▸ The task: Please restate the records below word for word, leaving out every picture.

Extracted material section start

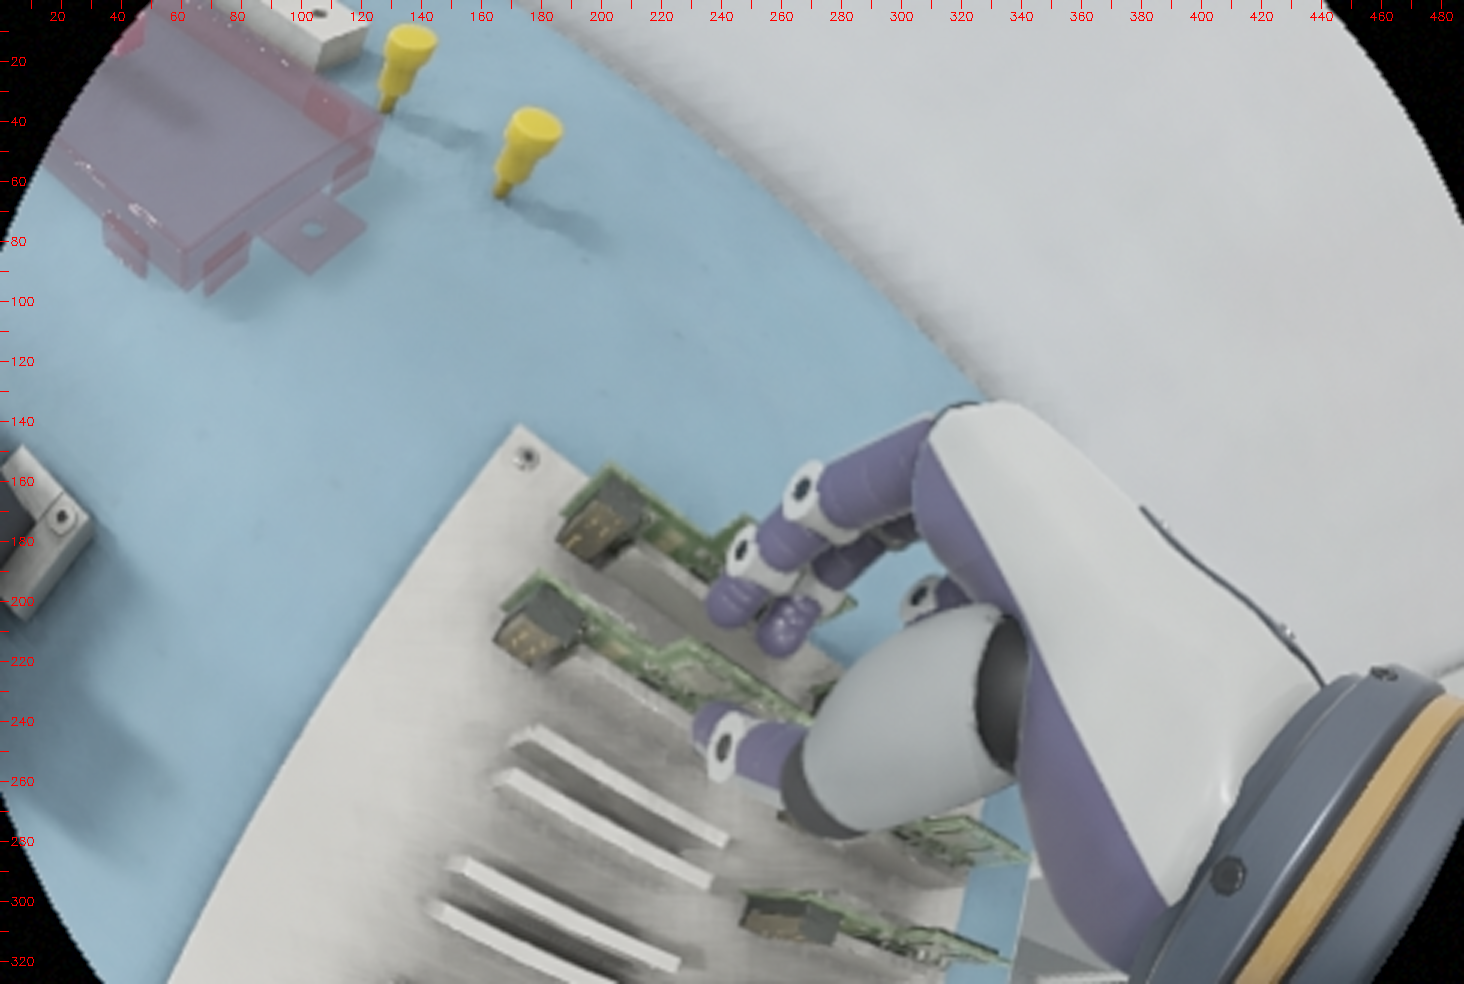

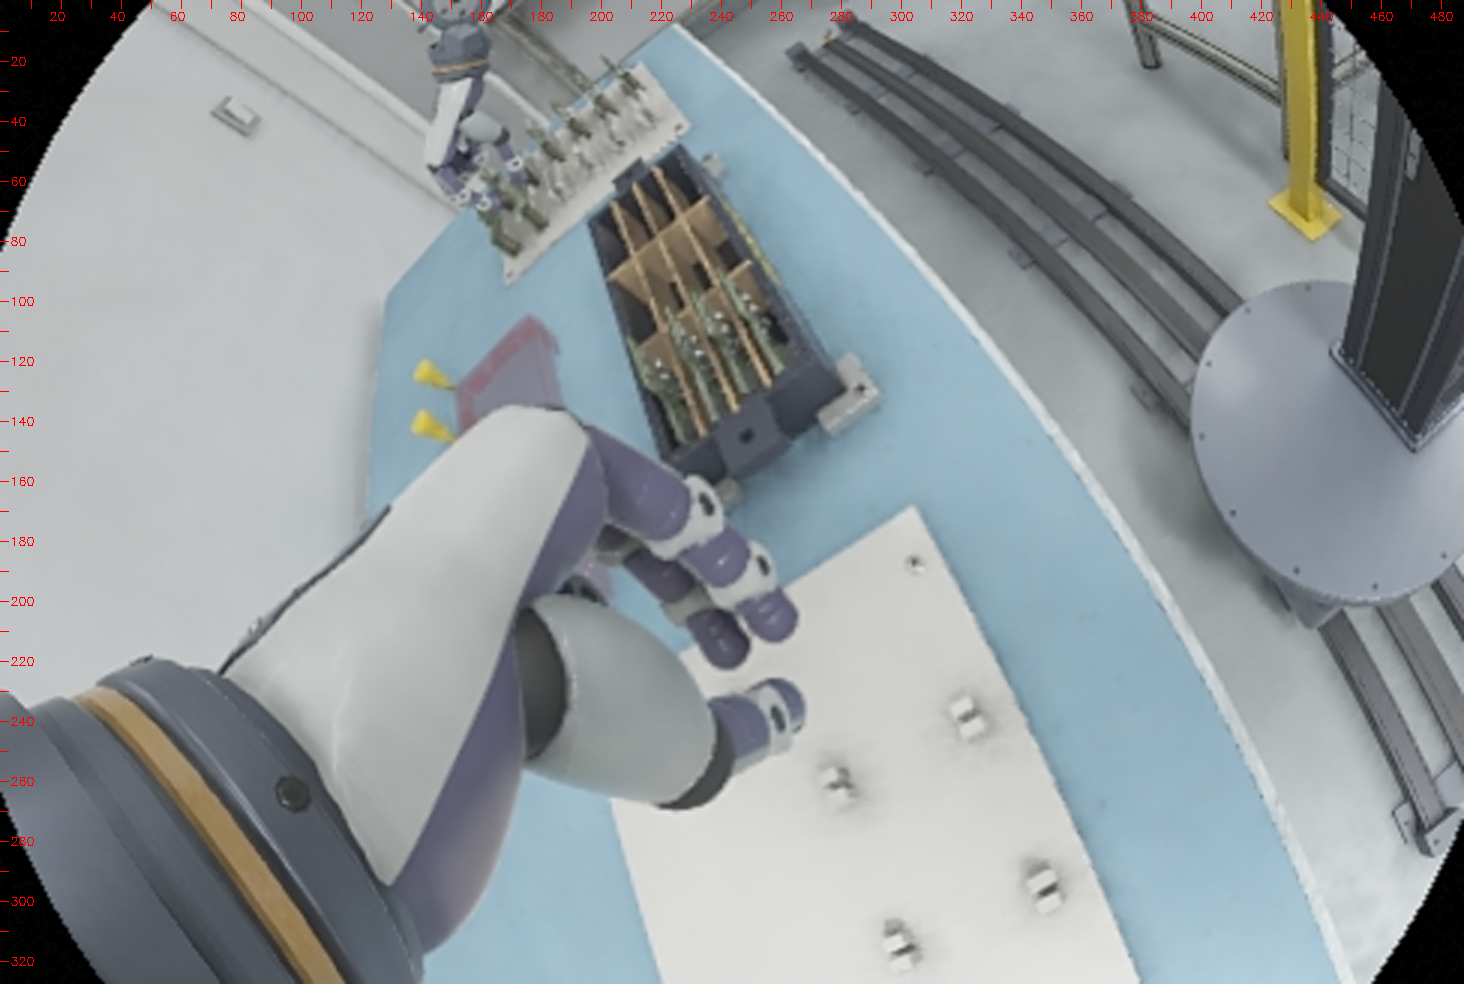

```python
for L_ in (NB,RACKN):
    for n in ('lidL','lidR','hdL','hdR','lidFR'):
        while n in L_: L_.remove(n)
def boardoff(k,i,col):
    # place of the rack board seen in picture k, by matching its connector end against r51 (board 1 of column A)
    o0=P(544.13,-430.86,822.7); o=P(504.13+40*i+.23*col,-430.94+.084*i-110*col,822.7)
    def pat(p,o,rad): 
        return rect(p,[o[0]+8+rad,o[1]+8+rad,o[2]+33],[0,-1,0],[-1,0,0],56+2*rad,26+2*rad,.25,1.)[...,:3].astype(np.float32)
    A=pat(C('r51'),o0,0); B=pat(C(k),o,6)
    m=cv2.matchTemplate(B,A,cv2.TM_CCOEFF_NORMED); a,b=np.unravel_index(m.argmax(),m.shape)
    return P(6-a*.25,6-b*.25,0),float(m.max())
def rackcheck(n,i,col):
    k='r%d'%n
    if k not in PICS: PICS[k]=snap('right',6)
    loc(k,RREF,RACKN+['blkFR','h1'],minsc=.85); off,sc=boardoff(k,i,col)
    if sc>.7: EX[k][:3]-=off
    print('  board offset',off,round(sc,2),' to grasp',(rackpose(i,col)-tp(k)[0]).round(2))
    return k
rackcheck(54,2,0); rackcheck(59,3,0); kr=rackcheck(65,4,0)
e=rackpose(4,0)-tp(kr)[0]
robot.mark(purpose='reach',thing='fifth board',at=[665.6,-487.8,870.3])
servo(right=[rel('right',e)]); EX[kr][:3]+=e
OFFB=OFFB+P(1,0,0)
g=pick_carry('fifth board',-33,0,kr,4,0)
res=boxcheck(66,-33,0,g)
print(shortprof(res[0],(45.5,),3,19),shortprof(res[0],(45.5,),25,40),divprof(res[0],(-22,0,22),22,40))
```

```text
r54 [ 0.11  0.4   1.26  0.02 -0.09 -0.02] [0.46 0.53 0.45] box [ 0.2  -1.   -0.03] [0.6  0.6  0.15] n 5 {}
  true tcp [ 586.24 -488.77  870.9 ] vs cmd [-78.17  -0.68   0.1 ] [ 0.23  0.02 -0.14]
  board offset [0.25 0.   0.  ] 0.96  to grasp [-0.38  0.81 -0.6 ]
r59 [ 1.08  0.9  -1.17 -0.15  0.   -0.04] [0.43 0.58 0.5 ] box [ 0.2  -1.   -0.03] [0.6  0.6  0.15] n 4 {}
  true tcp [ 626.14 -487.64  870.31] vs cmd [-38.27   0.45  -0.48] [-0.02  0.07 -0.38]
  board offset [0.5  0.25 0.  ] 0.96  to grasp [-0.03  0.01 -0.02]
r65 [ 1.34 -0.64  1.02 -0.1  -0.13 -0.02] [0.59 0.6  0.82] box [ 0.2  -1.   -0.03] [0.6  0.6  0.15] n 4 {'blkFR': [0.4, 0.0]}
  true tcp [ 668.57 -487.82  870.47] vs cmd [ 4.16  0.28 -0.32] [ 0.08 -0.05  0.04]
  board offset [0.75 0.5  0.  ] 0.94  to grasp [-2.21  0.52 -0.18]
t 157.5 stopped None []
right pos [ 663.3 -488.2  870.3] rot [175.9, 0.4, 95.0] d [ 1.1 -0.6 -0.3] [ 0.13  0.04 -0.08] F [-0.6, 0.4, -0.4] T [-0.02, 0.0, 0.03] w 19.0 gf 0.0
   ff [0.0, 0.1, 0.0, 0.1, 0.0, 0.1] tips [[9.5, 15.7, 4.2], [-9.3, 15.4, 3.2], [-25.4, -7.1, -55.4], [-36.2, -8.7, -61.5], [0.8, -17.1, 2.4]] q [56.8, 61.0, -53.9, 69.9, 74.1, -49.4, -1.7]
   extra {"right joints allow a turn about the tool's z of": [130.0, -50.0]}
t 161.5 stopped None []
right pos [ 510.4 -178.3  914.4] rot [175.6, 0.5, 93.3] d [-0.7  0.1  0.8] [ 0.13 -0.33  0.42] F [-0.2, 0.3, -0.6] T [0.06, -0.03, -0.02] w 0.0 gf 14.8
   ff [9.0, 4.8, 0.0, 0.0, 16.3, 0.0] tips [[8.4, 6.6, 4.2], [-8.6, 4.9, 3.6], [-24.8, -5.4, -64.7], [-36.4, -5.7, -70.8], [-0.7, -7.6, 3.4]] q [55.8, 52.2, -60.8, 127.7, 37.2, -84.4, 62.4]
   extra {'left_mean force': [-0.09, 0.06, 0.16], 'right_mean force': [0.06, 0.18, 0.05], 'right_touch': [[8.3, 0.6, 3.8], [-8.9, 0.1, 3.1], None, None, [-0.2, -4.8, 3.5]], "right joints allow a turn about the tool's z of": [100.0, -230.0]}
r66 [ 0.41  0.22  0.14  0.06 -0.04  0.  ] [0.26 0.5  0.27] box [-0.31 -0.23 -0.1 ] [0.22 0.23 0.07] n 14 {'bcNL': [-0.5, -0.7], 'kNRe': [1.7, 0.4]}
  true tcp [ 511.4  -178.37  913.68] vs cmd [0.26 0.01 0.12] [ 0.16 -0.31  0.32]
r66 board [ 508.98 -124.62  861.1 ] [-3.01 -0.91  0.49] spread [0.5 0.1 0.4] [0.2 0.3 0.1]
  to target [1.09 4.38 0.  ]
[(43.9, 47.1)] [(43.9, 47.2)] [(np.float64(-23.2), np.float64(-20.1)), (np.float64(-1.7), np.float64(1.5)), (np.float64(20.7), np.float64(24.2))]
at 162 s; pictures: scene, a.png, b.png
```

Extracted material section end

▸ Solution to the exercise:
```python
for L_ in (NB,RACKN):
    for n in ('lidL','lidR','hdL','hdR','lidFR'):
        while n in L_: L_.remove(n)
def boardoff(k,i,col):
    # place of the rack board seen in picture k, by matching its connector end against r51 (board 1 of column A)
    o0=P(544.13,-430.86,822.7); o=P(504.13+40*i+.23*col,-430.94+.084*i-110*col,822.7)
    def pat(p,o,rad): 
        return rect(p,[o[0]+8+rad,o[1]+8+rad,o[2]+33],[0,-1,0],[-1,0,0],56+2*rad,26+2*rad,.25,1.)[...,:3].astype(np.float32)
    A=pat(C('r51'),o0,0); B=pat(C(k),o,6)
    m=cv2.matchTemplate(B,A,cv2.TM_CCOEFF_NORMED); a,b=np.unravel_index(m.argmax(),m.shape)
    return P(6-a*.25,6-b*.25,0),float(m.max())
def rackcheck(n,i,col):
    k='r%d'%n
    if k not in PICS: PICS[k]=snap('right',6)
    loc(k,RREF,RACKN+['blkFR','h1'],minsc=.85); off,sc=boardoff(k,i,col)
    if sc>.7: EX[k][:3]-=off
    print('  board offset',off,round(sc,2),' to grasp',(rackpose(i,col)-tp(k)[0]).round(2))
    return k
rackcheck(54,2,0); rackcheck(59,3,0); kr=rackcheck(65,4,0)
e=rackpose(4,0)-tp(kr)[0]
robot.mark(purpose='reach',thing='fifth board',at=[665.6,-487.8,870.3])
servo(right=[rel('right',e)]); EX[kr][:3]+=e
OFFB=OFFB+P(1,0,0)
g=pick_carry('fifth board',-33,0,kr,4,0)
res=boxcheck(66,-33,0,g)
print(shortprof(res[0],(45.5,),3,19),shortprof(res[0],(45.5,),25,40),divprof(res[0],(-22,0,22),22,40))
```

```text
r54 [ 0.11  0.4   1.26  0.02 -0.09 -0.02] [0.46 0.53 0.45] box [ 0.2  -1.   -0.03] [0.6  0.6  0.15] n 5 {}
  true tcp [ 586.24 -488.77  870.9 ] vs cmd [-78.17  -0.68   0.1 ] [ 0.23  0.02 -0.14]
  board offset [0.25 0.   0.  ] 0.96  to grasp [-0.38  0.81 -0.6 ]
r59 [ 1.08  0.9  -1.17 -0.15  0.   -0.04] [0.43 0.58 0.5 ] box [ 0.2  -1.   -0.03] [0.6  0.6  0.15] n 4 {}
  true tcp [ 626.14 -487.64  870.31] vs cmd [-38.27   0.45  -0.48] [-0.02  0.07 -0.38]
  board offset [0.5  0.25 0.  ] 0.96  to grasp [-0.03  0.01 -0.02]
r65 [ 1.34 -0.64  1.02 -0.1  -0.13 -0.02] [0.59 0.6  0.82] box [ 0.2  -1.   -0.03] [0.6  0.6  0.15] n 4 {'blkFR': [0.4, 0.0]}
  true tcp [ 668.57 -487.82  870.47] vs cmd [ 4.16  0.28 -0.32] [ 0.08 -0.05  0.04]
  board offset [0.75 0.5  0.  ] 0.94  to grasp [-2.21  0.52 -0.18]
t 157.5 stopped None []
right pos [ 663.3 -488.2  870.3] rot [175.9, 0.4, 95.0] d [ 1.1 -0.6 -0.3] [ 0.13  0.04 -0.08] F [-0.6, 0.4, -0.4] T [-0.02, 0.0, 0.03] w 19.0 gf 0.0
   ff [0.0, 0.1, 0.0, 0.1, 0.0, 0.1] tips [[9.5, 15.7, 4.2], [-9.3, 15.4, 3.2], [-25.4, -7.1, -55.4], [-36.2, -8.7, -61.5], [0.8, -17.1, 2.4]] q [56.8, 61.0, -53.9, 69.9, 74.1, -49.4, -1.7]
   extra {"right joints allow a turn about the tool's z of": [130.0, -50.0]}
t 161.5 stopped None []
right pos [ 510.4 -178.3  914.4] rot [175.6, 0.5, 93.3] d [-0.7  0.1  0.8] [ 0.13 -0.33  0.42] F [-0.2, 0.3, -0.6] T [0.06, -0.03, -0.02] w 0.0 gf 14.8
   ff [9.0, 4.8, 0.0, 0.0, 16.3, 0.0] tips [[8.4, 6.6, 4.2], [-8.6, 4.9, 3.6], [-24.8, -5.4, -64.7], [-36.4, -5.7, -70.8], [-0.7, -7.6, 3.4]] q [55.8, 52.2, -60.8, 127.7, 37.2, -84.4, 62.4]
   extra {'left_mean force': [-0.09, 0.06, 0.16], 'right_mean force': [0.06, 0.18, 0.05], 'right_touch': [[8.3, 0.6, 3.8], [-8.9, 0.1, 3.1], None, None, [-0.2, -4.8, 3.5]], "right joints allow a turn about the tool's z of": [100.0, -230.0]}
r66 [ 0.41  0.22  0.14  0.06 -0.04  0.  ] [0.26 0.5  0.27] box [-0.31 -0.23 -0.1 ] [0.22 0.23 0.07] n 14 {'bcNL': [-0.5, -0.7], 'kNRe': [1.7, 0.4]}
  true tcp [ 511.4  -178.37  913.68] vs cmd [0.26 0.01 0.12] [ 0.16 -0.31  0.32]
r66 board [ 508.98 -124.62  861.1 ] [-3.01 -0.91  0.49] spread [0.5 0.1 0.4] [0.2 0.3 0.1]
  to target [1.09 4.38 0.  ]
[(43.9, 47.1)] [(43.9, 47.2)] [(np.float64(-23.2), np.float64(-20.1)), (np.float64(-1.7), np.float64(1.5)), (np.float64(20.7), np.float64(24.2))]
at 162 s; pictures: scene, a.png, b.png
```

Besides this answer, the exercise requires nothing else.